Humility and the other virtues, then, are the central prerequisites to reading Scripture well. From that point, Abba Nesteros describes the proper practice of engaging Scripture. While he had talked about technical matters of interpretation in the earlier part of the dialogue, he now turns to what this looks like in day-to-day experience:

Then, once all worldly cares and preoccupations have been cast out, you must strive in every respect to give yourself assiduously and even constantly to sacred reading. Do this until continual meditation fills your mind and as it were forms it in its likeness, making it a kind of ark of the covenant . . . All of these are guarded by two cherubim—that is, by the fullness of historical and spiritual knowledge, for the cherubim are interpreted as the breadth of knowledge. . . . Hence the successive books of Holy Scripture must be diligently committed to memory and ceaselessly reviewed. This continual meditation will bestow on us double fruit. First, inasmuch as the mind’s attention in occupied with reading and with preparing to read, it cannot be taken captive in the entrapments of harmful thoughts. Then, the things that we have not been able to understand because our mind was busy at the time, things that we have gone through repeatedly and are laboring to memorize, we shall see more clearly afterward when we are free from every seductive deed and sight, and especially when we are silently meditating at night. Thus, while we are at rest and as it were immersed in the stupor of sleep, there will be revealed an understanding of hidden meanings that we did not grasp even slightly when we were awake.
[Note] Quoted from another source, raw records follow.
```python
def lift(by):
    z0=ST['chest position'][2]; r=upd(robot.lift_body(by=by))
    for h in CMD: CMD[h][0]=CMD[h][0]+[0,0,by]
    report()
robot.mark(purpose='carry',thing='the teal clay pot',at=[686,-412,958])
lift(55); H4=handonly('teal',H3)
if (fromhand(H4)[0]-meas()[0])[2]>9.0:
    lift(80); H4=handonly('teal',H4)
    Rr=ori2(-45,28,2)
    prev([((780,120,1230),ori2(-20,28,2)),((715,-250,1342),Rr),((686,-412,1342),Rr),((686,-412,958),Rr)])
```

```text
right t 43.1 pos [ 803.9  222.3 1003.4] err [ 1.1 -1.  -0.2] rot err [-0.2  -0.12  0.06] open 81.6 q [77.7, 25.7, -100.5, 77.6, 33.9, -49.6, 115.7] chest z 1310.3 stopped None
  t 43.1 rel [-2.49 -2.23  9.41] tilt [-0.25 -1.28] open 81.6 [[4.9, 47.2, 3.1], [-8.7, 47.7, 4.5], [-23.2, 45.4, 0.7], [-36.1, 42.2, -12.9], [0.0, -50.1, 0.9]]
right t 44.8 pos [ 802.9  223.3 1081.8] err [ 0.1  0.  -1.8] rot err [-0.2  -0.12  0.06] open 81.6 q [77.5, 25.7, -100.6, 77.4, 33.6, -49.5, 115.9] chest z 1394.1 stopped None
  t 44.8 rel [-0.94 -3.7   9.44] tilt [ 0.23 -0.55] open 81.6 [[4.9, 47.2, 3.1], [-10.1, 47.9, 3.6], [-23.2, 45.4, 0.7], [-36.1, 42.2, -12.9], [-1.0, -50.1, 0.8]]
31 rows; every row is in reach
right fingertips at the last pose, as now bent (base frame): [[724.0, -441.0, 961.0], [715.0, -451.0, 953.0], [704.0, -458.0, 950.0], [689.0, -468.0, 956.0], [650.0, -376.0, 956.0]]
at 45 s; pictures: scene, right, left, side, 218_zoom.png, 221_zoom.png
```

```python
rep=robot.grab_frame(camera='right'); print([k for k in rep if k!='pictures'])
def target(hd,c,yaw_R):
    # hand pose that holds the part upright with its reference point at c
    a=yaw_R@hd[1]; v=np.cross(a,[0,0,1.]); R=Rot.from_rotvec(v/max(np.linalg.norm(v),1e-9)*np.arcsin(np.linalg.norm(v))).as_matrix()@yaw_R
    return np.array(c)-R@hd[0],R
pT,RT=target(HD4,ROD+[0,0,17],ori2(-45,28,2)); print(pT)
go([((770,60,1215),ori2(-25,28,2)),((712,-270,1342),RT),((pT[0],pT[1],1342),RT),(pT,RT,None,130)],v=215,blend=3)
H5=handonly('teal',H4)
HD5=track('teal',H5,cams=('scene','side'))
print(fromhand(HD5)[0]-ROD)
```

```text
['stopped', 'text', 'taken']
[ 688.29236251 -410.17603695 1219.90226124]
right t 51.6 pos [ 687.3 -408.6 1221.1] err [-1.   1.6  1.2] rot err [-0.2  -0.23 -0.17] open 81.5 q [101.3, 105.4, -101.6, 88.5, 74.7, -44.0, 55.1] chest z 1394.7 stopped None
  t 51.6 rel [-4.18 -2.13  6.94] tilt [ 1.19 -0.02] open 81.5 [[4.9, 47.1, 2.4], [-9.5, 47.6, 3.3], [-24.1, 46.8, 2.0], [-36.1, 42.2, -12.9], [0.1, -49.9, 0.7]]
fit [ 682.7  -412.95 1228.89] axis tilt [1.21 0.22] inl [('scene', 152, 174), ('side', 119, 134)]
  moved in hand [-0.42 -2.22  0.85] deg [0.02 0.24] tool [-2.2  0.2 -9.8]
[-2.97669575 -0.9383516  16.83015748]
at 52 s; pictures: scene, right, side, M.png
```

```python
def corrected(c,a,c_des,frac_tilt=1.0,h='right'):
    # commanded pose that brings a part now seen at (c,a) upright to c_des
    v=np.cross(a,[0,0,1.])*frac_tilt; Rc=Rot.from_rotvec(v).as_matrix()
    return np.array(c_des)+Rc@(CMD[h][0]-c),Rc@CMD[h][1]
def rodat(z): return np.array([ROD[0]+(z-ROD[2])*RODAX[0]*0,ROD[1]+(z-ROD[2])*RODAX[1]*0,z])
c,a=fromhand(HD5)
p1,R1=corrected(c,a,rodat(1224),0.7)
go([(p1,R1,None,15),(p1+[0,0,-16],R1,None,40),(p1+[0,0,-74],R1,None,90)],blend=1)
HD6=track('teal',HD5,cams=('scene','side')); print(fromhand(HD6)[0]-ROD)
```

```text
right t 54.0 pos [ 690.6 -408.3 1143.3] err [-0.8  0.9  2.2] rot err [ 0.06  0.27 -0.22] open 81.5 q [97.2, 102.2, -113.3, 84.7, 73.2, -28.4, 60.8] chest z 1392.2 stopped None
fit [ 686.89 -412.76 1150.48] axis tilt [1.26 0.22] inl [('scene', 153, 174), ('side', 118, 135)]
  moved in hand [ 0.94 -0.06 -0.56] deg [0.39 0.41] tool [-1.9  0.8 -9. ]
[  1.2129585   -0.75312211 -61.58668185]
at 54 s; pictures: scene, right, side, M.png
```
But as our mind is increasingly renewed by this study, the face of Scripture will also begin to be renewed, and the beauty of a more sacred understanding will somehow grow with the person who is making progress.

In this set of statements, Abba Nesteros speaking to us through John Cassian reveals the incredible profoundity that we encounter again and again in the wisdom of the Desert Fathers and Mothers: they have a remarkable grasp of the habits of the mind, displayed here in the discussion of the processing power of the subconscious mind, that seems amazingly modern—yet is centuries old. In the spiritual laboratory of the desert, these hermits and anchorites observed and taught about the power of habit and the functions of the conscious and subconscious mind in ways that would not be replicated again until the rise of psychology in the twentieth century.

The pattern, then, is clear: memorize and rehearse. Soak the soul in Scripture, and Scripture itself would transform the soul to be more like Scripture. In so doing, the soul’s perception of Scripture will be transformed and freed to perceive more and deeper meanings within Scripture.